Esperanza y esperanzas

“a nadie se le ofrece la medicina […] si antes no reconoce su propio defecto”

 Esperamos aquello de lo que tenemos alguna garantía o confianza de poderlo conseguir aunque sea difícil y caemos en la desesperanza si falta tal confianza. Unas veces confiamos en nosotros y otras en otros. Pero no todo podemos conseguirlo con los medios a nuestro alcance, ni ahora ni a futuro. A veces ponemos la esperanza humana en ciertos hallazgos del conocimiento o en remedios, por ejemplo, y no siempre se ven cumplidas. Y eso puede provocar dos reacciones: o nos desesperamos o buscamos otras razones para seguir esperando. Claramente, hay cosas a nuestro alcance, como ahorrar para pagar una deuda o adquirir algo que necesitamos, pero hay otras que no logramos manejar por su complejidad o porque escapan de nuestras manos, como la completa seguridad de ser felices, o la salvación de ese lastre interior de división y tendencia al egoísmo y orgullo autorreferente que la tradición bíblica y cristiana denomina pecado.

Creo que la experiencia de la pandemia nos coloca ante una disyuntiva así. Buscamos los medios humanos a nuestro alcance, pero como no terminamos de controlarlo todo, las esperanzas humanas caen y vivimos inseguros. Y esa vivencia se puede extrapolar al motivo de la esperanza más profunda, que es la salvación y la cuestión de la vida eterna. Si humanamente no hay respuestas definitivas ante la muerte o la injusticia, sí la hay, en cambio, en la donación gratuita de la Palabra de Dios hecha carne, Jesucristo, en la medida en que se acepta. Por eso creo que siguen siendo actuales los argumentos de Santo Tomás de Aquino ante este dilema humano de la búsqueda de una esperanza definitiva, una que, reconociendo los propios límites, permita afrontar la muerte, la enfermedad, las injusticias y el mal en general.

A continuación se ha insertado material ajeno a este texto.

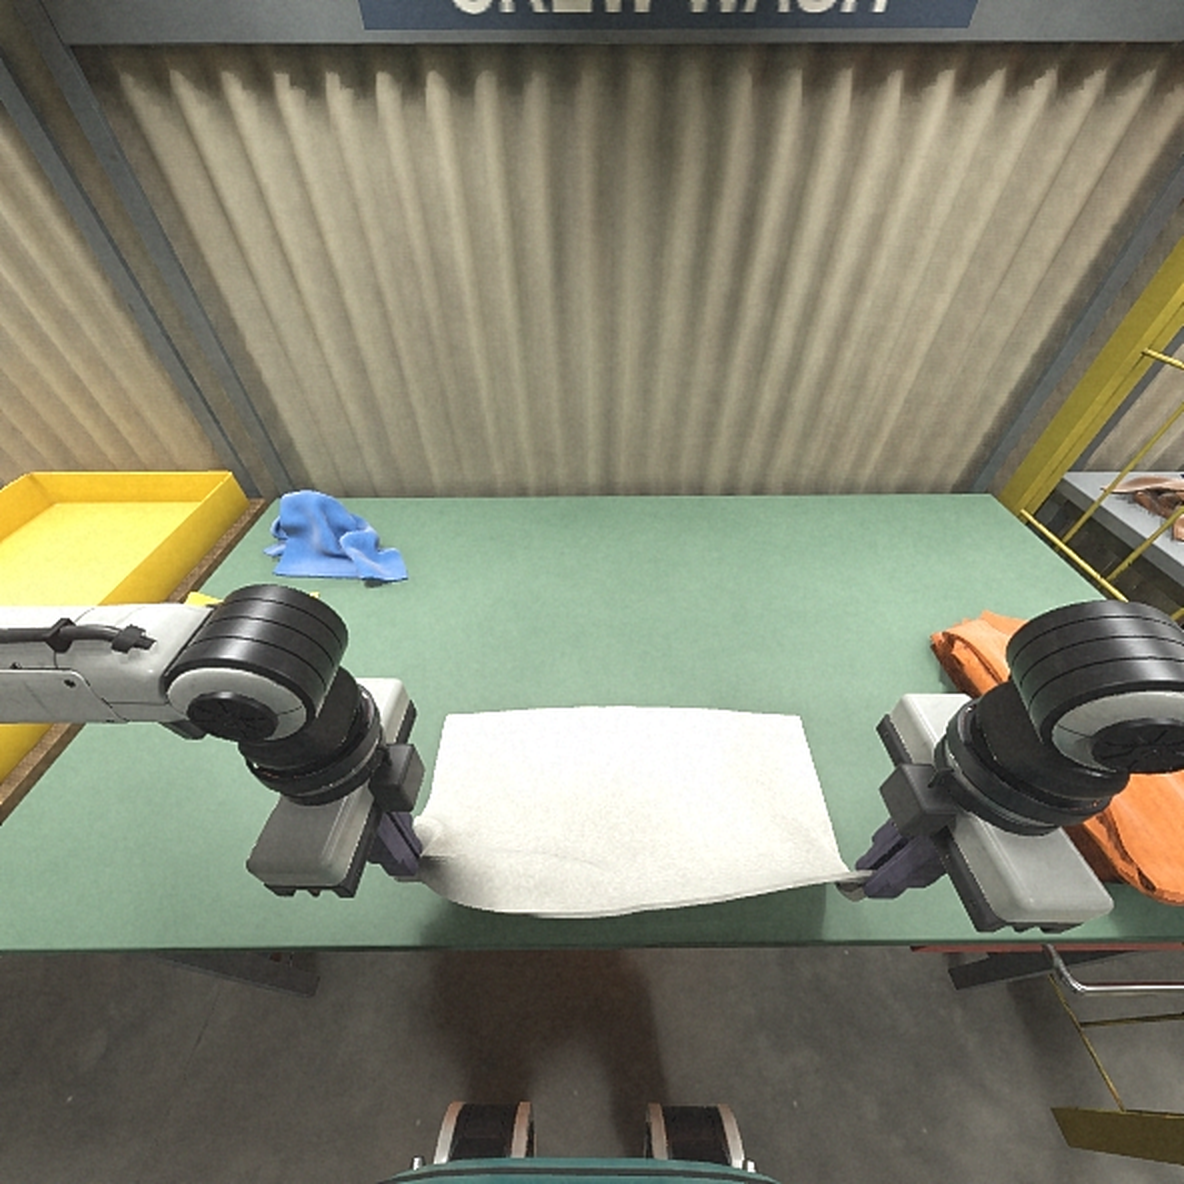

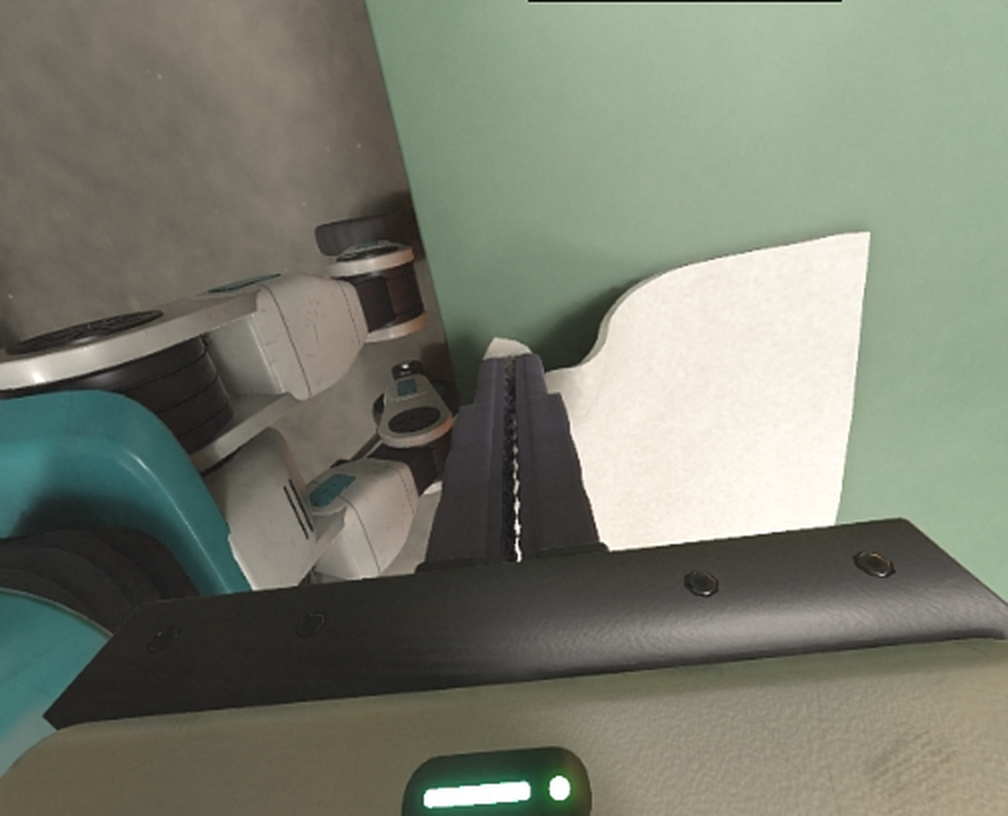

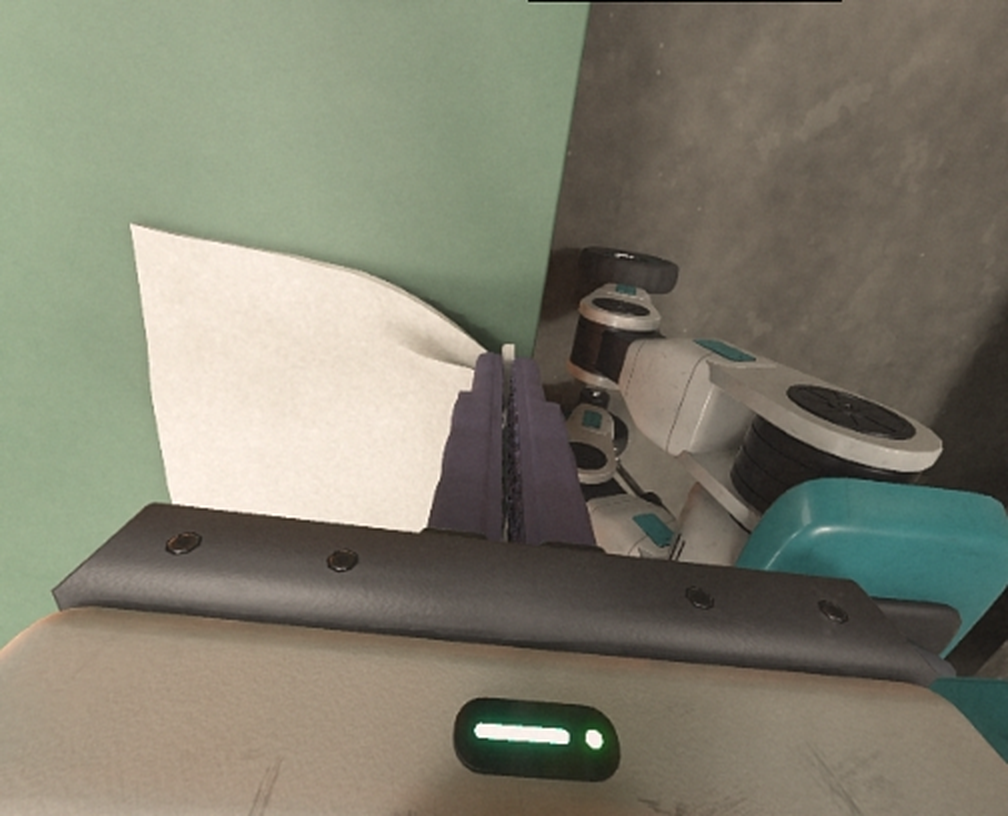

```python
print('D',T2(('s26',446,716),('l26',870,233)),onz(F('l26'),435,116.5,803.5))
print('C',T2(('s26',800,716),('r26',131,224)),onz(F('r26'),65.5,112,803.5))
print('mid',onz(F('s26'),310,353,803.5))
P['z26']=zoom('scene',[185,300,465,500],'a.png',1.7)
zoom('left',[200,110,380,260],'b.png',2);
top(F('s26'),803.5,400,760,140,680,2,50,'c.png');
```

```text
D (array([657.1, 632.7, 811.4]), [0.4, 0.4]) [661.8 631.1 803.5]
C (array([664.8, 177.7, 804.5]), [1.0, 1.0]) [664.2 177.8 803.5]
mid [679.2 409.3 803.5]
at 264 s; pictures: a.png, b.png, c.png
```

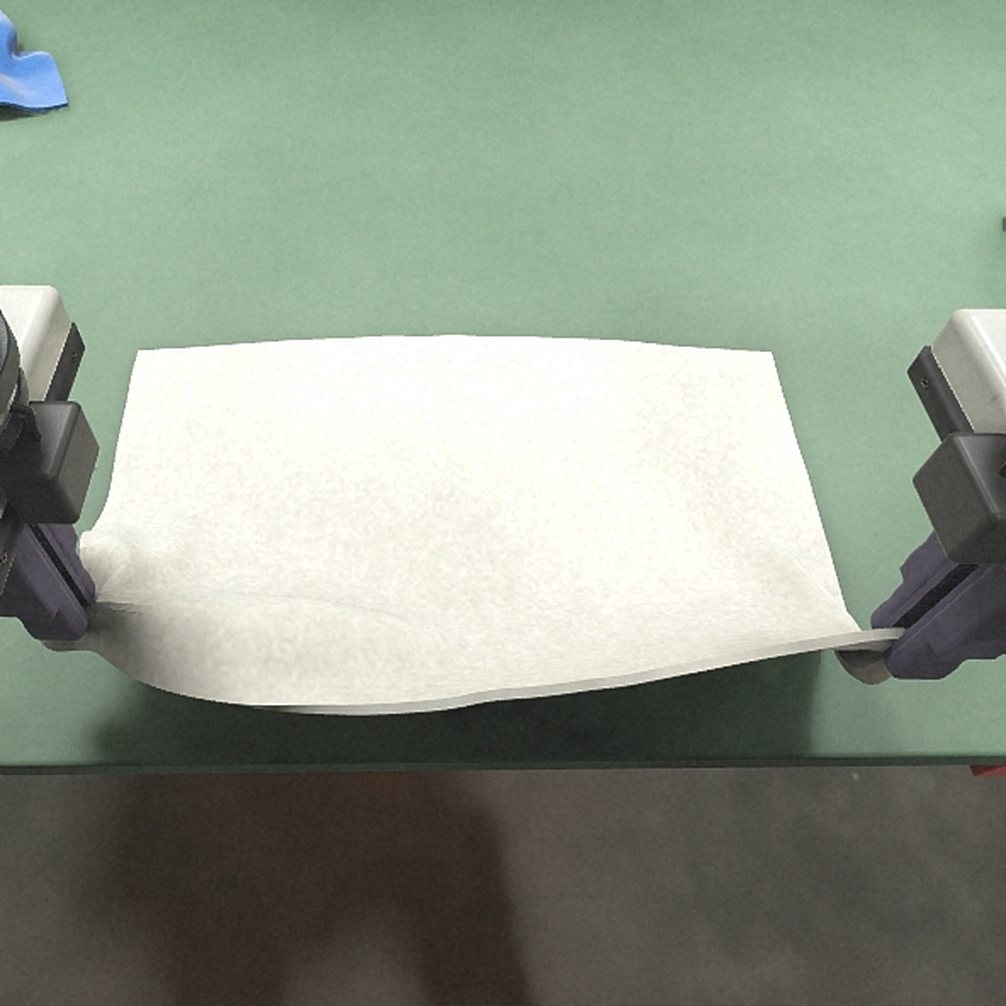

“Convenía que por el Dios encarnado se prestara a los hombres la medicina contra los pecados. Pero a nadie se le ofrece convenientemente la medicina contra el pecado si antes no reconoce su propio defecto, para que así, abandonando la presunción, ponga el hombre humildemente su esperanza en Dios, que es el único que puede sanar el pecado. Y dice esto porque el hombre podía confiar presuntuosamente en su propia ciencia y en su propio poder. Por esto hubo de ser abandonado por algún tiempo a su propia suerte para que experimentase que no se bastaba a sí mismo para recobrar la salud: ni por la ciencia natural, porque antes del tiempo de la ley escrita el hombre faltó a la ley de la naturaleza, ni tampoco por su propio poder, porque habiéndosele dado el conocimiento del pecado por la ley, aún pecó por flaqueza. Y así fue preciso que finalmente se diese al hombre que no presumía de ciencia ni de poder un auxilio eficaz contra el pecado por la Encarnación de Cristo, a saber, la gracia de Cristo que le instruyera en las cosas dudosas, para que no fallase el conocer, y le fortaleciera contra el asalto de las tentaciones, para que no cayese por flaqueza” (Suma contra Gentiles, IV, cap. 55).

Sólo el enfermo que se reconoce como tal, puede recibir la medicina del médico. La presunción orgullosa que cree saber y solucionarlo todo, nos encierra en nosotros mismos y se cierra a la medicina, en este caso divina, que es la gracia. Mientras que la humildad que no deja de aspirar a la salvación porque sabe que Dios puede curar y perfeccionar lo que somos, hace posible una esperanza trascendente. Sólo esa nos abre a la salvación. Apoyados solo en nuestras fuerzas podemos lograr algo, pero como quedan muchas más cosas sin lograr, entonces caen esas esperanzas y eso nos frustra, pero asistidos por la gracia de Dios, se nos abren caminos y puertas definitivas. Esta es la esperanza teologal, sobrenatural, que se apoya en esta doble verdad de la revelación cristiana: “Sin Mí -Cristo- no pueden hacer nada” (Jn 15,5) y “Todo lo puedo en Aquel que me conforta” (Fil 4,13).